Enquanto o governo pede celeridade para liberação de insumos, embaixador aproveita para tocar agenda chinesa no Brasil

Por Machado da Costa 21 jan 2021, 10h29

O governo brasileiro foi obrigado a beijar a mão das autoridades chinesas. A necessidade de pedir a Pequim para facilitar o envio de insumos para a fabricação de vacinas no Brasil fez o presidente Jair Bolsonaro e o chanceler Ernesto Araújo baixarem a guarda, apesar de suas posições ideológicas contrárias à China. Agora, o país comandado por Xi Jinping tem aproveitado para tocar suas agendas prioritárias.

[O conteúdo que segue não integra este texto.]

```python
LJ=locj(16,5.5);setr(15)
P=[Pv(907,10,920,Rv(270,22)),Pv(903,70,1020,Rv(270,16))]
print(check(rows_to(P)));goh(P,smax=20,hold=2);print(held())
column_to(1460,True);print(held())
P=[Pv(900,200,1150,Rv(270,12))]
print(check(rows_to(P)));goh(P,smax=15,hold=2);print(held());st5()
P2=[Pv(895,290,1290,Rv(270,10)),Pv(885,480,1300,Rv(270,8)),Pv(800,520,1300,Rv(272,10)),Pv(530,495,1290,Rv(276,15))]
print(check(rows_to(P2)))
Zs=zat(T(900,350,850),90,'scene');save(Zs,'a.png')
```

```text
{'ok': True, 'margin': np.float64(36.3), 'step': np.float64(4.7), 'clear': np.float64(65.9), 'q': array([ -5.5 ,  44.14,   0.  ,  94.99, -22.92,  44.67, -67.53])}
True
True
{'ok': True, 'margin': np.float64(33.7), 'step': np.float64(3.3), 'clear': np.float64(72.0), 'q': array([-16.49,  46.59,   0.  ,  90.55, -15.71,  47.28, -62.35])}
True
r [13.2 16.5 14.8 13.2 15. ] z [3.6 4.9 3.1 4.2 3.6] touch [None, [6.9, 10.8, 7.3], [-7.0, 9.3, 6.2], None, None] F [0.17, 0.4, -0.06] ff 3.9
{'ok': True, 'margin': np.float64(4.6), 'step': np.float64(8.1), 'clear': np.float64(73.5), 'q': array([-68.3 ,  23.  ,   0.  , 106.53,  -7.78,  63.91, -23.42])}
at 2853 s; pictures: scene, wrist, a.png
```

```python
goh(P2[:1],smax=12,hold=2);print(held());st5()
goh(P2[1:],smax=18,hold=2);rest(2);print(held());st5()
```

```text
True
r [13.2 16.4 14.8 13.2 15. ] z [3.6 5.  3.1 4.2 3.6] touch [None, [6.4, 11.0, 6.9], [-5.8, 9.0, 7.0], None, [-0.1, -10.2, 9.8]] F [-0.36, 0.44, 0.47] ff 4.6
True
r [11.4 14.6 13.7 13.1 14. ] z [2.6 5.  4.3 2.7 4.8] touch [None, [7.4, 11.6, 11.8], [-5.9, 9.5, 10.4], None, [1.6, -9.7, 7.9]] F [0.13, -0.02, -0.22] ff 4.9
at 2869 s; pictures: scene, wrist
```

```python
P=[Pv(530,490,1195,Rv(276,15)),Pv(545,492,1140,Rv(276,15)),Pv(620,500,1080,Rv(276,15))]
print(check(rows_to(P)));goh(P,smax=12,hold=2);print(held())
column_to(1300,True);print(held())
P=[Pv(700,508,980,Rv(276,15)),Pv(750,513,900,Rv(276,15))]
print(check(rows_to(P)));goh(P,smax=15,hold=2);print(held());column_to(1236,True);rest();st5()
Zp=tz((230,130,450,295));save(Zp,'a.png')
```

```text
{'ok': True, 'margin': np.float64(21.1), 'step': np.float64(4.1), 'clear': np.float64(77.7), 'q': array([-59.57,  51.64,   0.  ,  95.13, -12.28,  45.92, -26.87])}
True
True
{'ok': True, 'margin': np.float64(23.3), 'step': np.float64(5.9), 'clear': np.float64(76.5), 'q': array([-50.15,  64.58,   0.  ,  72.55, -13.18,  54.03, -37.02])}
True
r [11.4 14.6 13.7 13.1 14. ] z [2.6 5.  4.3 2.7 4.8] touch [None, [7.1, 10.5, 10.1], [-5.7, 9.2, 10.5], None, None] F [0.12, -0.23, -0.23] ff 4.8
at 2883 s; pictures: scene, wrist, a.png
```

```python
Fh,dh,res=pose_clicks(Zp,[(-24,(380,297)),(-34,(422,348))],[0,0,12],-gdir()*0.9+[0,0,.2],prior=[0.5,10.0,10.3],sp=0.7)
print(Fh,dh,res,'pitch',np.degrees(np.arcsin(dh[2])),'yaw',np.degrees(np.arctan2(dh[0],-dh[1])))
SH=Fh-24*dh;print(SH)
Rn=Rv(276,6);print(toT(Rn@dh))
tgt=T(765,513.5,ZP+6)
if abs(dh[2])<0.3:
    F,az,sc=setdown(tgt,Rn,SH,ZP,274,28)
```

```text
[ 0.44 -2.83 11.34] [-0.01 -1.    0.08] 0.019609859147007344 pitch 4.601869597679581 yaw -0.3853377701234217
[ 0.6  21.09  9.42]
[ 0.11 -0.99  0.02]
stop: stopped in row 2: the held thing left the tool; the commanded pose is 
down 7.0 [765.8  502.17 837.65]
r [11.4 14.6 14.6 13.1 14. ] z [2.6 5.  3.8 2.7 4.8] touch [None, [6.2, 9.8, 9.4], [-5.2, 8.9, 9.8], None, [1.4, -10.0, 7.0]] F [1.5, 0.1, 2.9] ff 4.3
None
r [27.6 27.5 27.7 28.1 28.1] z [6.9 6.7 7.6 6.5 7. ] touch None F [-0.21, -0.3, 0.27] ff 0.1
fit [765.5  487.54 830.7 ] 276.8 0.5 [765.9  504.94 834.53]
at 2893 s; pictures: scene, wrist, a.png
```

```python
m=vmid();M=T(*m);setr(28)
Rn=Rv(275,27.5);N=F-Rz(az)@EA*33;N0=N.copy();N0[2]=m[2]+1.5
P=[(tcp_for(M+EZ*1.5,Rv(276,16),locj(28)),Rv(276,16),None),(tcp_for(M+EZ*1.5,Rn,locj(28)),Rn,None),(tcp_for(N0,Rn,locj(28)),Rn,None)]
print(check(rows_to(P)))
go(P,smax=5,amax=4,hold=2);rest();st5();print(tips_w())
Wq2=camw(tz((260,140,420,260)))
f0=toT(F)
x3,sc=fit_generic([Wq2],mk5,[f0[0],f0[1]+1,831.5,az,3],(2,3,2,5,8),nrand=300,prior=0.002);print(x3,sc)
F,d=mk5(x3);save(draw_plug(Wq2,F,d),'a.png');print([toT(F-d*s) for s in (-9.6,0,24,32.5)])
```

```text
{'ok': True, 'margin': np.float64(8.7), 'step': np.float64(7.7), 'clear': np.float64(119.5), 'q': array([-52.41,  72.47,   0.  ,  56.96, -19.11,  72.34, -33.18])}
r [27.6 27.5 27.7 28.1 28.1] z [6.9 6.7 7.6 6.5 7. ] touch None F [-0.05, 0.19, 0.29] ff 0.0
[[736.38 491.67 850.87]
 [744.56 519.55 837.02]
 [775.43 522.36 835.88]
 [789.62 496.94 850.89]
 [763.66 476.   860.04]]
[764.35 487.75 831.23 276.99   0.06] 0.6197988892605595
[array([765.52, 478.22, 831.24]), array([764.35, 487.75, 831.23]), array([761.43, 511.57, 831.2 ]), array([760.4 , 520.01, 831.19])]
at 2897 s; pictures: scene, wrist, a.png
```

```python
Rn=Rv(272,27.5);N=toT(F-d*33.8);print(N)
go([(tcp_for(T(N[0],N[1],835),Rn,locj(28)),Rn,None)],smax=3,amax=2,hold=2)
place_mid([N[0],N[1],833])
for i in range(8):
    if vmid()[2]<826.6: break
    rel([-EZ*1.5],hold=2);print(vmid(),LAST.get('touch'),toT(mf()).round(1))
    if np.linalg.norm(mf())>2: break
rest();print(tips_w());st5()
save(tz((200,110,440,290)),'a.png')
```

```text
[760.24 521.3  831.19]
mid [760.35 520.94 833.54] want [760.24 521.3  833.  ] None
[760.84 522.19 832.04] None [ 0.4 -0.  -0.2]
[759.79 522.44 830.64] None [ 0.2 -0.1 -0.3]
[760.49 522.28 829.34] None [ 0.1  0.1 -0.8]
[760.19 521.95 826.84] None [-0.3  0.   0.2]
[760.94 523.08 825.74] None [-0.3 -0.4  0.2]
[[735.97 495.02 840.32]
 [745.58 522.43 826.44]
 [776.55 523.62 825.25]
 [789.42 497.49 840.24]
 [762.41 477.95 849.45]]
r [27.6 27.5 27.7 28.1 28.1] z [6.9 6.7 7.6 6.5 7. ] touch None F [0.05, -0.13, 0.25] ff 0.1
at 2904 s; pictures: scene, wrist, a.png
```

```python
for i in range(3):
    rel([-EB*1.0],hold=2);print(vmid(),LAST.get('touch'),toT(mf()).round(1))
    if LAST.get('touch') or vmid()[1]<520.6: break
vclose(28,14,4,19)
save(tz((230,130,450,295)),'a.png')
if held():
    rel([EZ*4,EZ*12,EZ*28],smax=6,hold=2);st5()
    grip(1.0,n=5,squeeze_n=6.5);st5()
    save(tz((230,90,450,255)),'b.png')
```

Nesta quarta-feira, 20, por exemplo, o embaixador Yang Wanming se reuniu com duas autoridades brasileiras, a ministra Tereza Cristina (agricultura) e o ministro Fábio Faria (Comunicações). Com Fábio, reafirmou o interesse chinês de participar do leilão de 5G, previsto para acontecer este ano. A Huawei, expoente chinês no setor, viveu os últimos anos às turras com o governo americano de Donald Trump e, por consequência do alinhamento automático do Brasil, pode ser excluída do certame.

Para bom entendedor, meia palavra basta.